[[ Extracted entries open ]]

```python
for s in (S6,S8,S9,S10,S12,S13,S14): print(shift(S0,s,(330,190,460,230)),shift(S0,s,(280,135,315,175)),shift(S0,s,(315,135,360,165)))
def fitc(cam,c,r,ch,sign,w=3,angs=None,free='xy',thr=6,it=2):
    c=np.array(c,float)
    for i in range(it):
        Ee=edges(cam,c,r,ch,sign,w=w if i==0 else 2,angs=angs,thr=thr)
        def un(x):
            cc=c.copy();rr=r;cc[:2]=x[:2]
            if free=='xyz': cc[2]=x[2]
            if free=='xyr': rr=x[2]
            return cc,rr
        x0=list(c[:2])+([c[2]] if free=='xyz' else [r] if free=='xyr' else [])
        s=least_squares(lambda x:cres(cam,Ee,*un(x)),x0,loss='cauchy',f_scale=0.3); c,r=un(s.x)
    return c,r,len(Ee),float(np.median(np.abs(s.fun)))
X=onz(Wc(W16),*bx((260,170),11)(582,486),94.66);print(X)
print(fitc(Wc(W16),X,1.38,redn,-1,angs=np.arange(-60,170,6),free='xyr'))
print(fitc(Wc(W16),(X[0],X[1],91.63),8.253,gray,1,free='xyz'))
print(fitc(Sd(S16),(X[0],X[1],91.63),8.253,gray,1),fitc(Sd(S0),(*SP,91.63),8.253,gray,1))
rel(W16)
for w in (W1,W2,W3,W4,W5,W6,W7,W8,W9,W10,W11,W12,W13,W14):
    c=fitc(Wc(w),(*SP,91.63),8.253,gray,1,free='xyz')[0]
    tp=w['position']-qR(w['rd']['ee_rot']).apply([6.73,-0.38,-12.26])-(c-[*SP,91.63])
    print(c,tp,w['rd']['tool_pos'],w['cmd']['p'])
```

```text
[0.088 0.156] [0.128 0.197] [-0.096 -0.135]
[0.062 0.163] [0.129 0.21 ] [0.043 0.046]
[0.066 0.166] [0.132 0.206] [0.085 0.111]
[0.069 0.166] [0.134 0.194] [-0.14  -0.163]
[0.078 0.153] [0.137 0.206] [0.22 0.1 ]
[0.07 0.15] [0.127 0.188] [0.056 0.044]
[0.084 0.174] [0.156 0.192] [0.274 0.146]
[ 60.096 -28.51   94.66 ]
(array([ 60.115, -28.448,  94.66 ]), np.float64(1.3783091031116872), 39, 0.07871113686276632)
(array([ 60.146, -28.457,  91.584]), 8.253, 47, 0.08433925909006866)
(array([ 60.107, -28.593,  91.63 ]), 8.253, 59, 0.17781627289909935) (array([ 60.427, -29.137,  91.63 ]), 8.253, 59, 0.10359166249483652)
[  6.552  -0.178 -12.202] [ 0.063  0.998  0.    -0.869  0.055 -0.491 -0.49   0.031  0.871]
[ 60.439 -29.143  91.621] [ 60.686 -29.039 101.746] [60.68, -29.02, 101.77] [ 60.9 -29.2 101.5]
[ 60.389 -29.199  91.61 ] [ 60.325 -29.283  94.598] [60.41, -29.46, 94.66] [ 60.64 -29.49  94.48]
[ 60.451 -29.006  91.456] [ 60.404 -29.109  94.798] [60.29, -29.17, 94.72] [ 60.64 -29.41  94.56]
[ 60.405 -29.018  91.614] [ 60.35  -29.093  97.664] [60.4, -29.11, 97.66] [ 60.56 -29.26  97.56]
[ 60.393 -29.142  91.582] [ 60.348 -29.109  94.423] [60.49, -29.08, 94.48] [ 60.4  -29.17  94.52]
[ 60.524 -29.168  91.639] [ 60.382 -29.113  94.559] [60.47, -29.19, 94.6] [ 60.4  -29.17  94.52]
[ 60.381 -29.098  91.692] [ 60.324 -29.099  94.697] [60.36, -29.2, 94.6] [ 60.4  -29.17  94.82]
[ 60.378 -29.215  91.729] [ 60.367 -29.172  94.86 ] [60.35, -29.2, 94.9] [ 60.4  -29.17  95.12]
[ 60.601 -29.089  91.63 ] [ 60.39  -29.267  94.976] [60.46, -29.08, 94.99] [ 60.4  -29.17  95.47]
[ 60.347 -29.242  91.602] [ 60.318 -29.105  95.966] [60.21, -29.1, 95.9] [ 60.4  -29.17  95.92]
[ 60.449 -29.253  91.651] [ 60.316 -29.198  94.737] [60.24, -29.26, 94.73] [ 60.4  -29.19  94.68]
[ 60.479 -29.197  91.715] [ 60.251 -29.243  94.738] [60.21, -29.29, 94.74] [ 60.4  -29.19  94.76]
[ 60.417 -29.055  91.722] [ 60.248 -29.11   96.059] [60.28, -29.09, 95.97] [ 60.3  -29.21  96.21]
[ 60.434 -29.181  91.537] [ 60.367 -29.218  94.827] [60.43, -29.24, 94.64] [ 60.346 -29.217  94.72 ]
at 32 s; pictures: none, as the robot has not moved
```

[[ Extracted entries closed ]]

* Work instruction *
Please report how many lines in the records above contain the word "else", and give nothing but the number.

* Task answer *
2